Después de contactar por Whatsapp, por Facebook y por el móvil con unos y otros para convencerlos, el encuentro tuvo lugar en el parque. Este lugar tan emblemático era, precisamente, al comienzo de cada curso, donde solíamos enjugar las últimas lágrimas, medio escondidos entre los setos, antes de subir las calles que nos llevaban al antiguo Seminario, hoy cerrado y en completo estado de ruina, lo mismo que la histórica Alcazaba, que fue residencia de El Zagal. Pero el tiempo pasa y va arruinando cuanto toca. Algún cura nos decía entonces que teníamos murria, al ver nuestra cara de penitentes. En aquella época solíamos comernos el bocadillo, acompañado de una gaseosa, en la desaparecida Bodega Castañeda, que tenía unas enormes tinajas donde envejecía el vino. La bodega estaba en la calle Baza, donde paraban aquellas destartaladas autedias que iban dando botes en los baches de la carretera. La despedida a la familia, los traqueteos de las autedias (cinco horas duraba el trayecto para algunos) y la entrada al Seminario, durante todo un trimestre, contribuían a que el día del comienzo de curso fuera para nosotros el más triste del año.
Luis Ambel proponía que lleváramos una galleta (como las que usan los militares) en la camisa, para identificarnos después de tantos años sin vernos, mientras que yo le decía de broma que era mejor ponernos el bonete en la cabeza (lo llevaron los seminaristas de años anteriores a nosotros). El caso es que Luis, con buen criterio, compró unas etiquetas adhesivas donde escribimos nuestro nombre para no tener que pasarnos el día pregonando quiénes éramos. No andaba descaminado, pues unos días antes ocurrió que, estando Luis, Antonio, Juan J. Gallego y yo en mi oficina de trabajo, se presentó de improviso un desconocido y no atinábamos quién podía ser, hasta que por la traza le dije: “¡Tú eres Rivas!”, aunque ya no me acordaba de su nombre.
Después de media vida sin vernos no sabías lo que te podías encontrar esa mañana, por eso el encuentro fue muy emotivo. Yo llegué a la puerta del parque a las 11 horas y vi un corrillo de gente, pero como no conocí a nadie seguí para adelante hasta que alguien voceó mi nombre.
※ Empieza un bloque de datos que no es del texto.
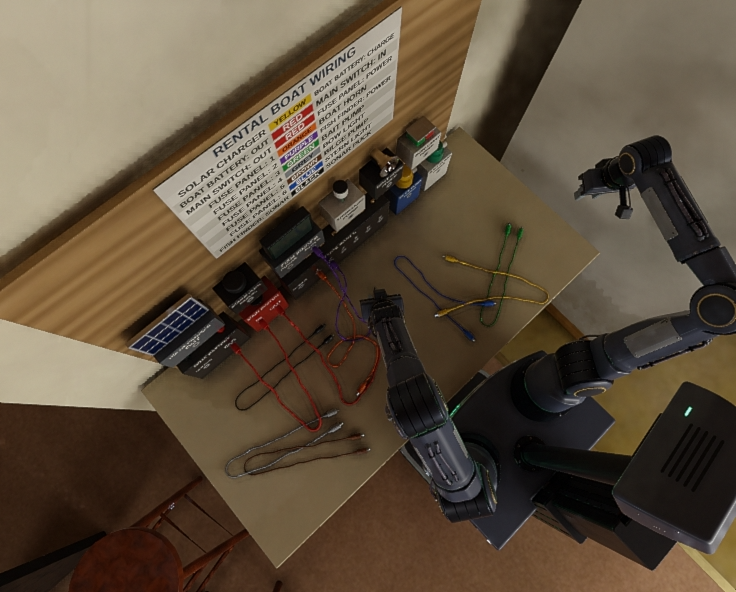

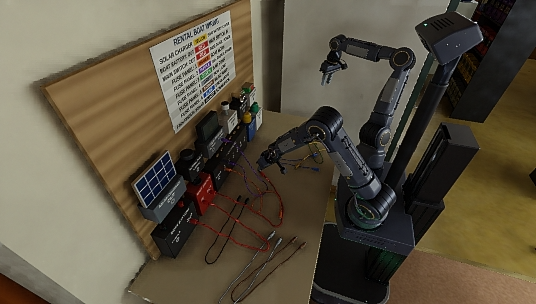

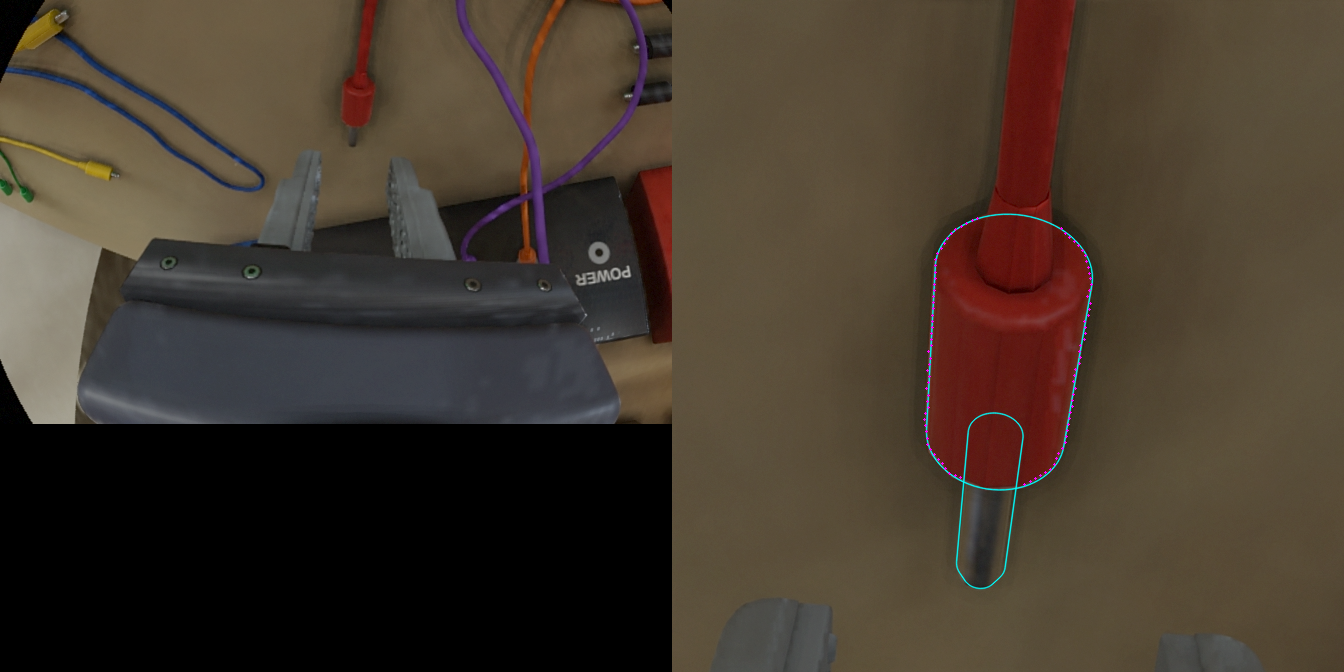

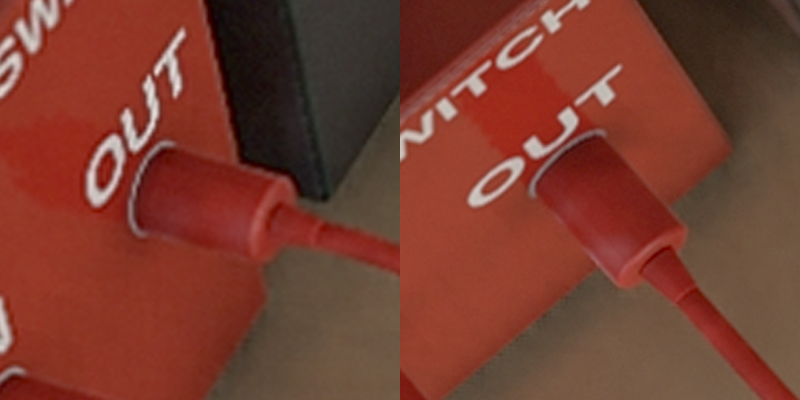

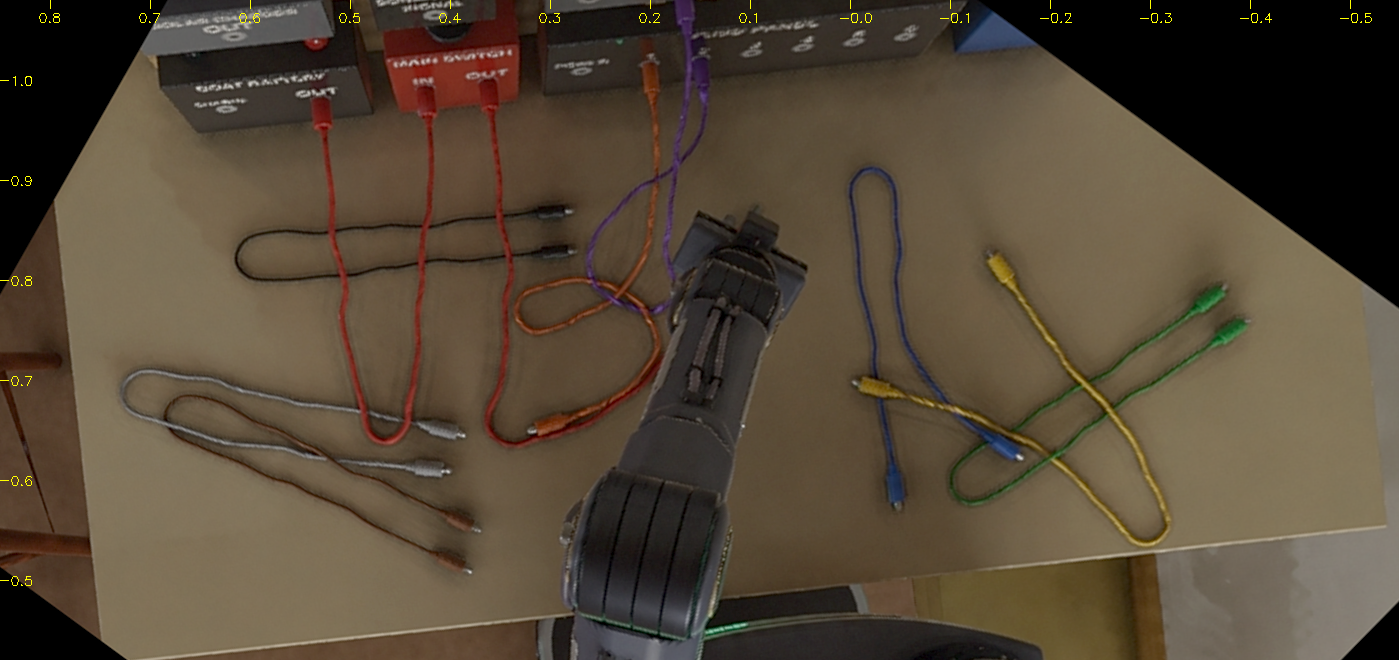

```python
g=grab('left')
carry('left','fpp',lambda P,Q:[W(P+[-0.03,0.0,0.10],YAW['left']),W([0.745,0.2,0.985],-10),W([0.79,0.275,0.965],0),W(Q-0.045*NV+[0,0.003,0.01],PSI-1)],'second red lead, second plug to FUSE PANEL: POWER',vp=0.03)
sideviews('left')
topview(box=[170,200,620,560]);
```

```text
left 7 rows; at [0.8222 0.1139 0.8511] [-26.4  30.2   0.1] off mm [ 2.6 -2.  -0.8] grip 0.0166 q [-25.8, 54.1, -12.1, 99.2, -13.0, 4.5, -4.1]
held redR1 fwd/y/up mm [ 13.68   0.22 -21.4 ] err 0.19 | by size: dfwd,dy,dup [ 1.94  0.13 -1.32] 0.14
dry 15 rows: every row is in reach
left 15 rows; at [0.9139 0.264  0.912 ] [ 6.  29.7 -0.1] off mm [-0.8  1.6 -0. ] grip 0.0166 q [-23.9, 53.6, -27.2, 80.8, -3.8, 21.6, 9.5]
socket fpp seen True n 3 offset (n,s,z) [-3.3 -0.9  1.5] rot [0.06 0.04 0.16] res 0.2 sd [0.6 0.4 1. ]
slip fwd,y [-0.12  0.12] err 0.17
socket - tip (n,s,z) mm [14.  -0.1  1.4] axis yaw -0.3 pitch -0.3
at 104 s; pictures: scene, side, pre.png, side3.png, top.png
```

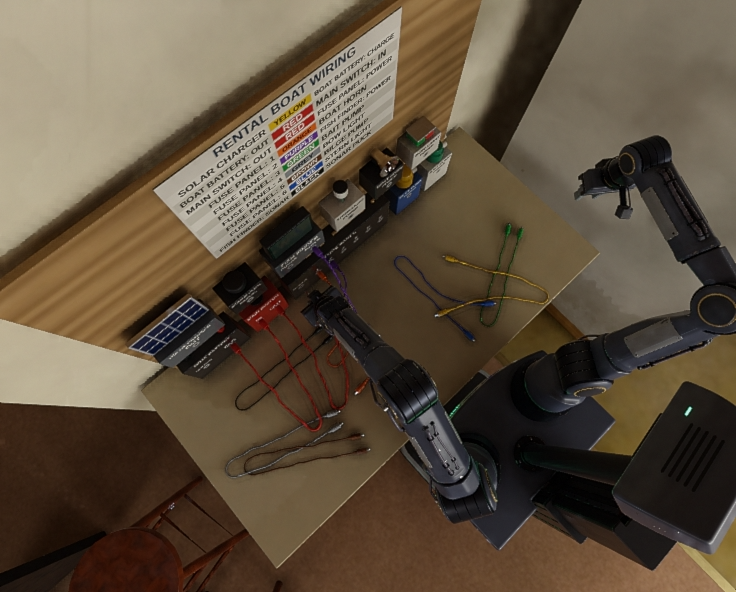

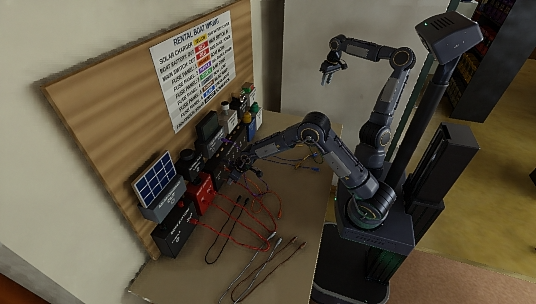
A muchos compañeros era difícil reconocerlos, después de tanto tiempo. Los años nos habían cambiado tanto la fisonomía, que costaba trabajo reconocer a los chavales de entonces. Éramos unos adolescentes espigados que corríamos como bisontes, pero los años nos han regalado quilos y canas de más, mientras que el trabajo y la familia nos fue desperdigando por diferentes ciudades, provincias o regiones de España. Después de los pertinentes saludos y abrazos, durante una hora, emprendimos la subida al Seminario pasando por el histórico Arco de San Torcuato y ascendiendo a la Plaza de las Palomas (hoy, plaza de la Constitución), donde solíamos quedarnos embelesados, mirando a través de los cristales, los famosos felipes y los ricos dulces de la antigua pastelería La Oriental. Pero aquellos pasteles no estaban a nuestro alcance.
Subimos por el antiguo Hospital Real para desembocar en la calle Barradas (antiguamente, Puerta Alta). Ante nosotros se ofrecía el vetusto y enorme edificio del Seminario, con su espadaña al cielo y con un portón marrón que conducía a un hermoso patio con arcadas y ventanales, con su pozo en el centro y entonces poblado de macetas. Las cuidaba Juan, el portero, que solía entonar zarzuelas para matar la soledad. En este entrañable patio –hoy ofrece un aspecto desolador, pues crecen las higueras– era donde nos hacían las fotos de cada curso, donde los sábados formábamos antes de salir de paseo por los alrededores de Guadix y donde recibíamos a los escasos familiares que venían a vernos. Dependiendo de la época del año, el patio era para nosotros la antesala del Seminario o de la calle. Toda aquella época de privaciones y de disciplina forman parte de nuestro pasado, mientras que hoy gozamos de mayor bienestar y comodidad, pero los estudios y la enseñanza que recibimos nos sirvieron para defendernos en la vida.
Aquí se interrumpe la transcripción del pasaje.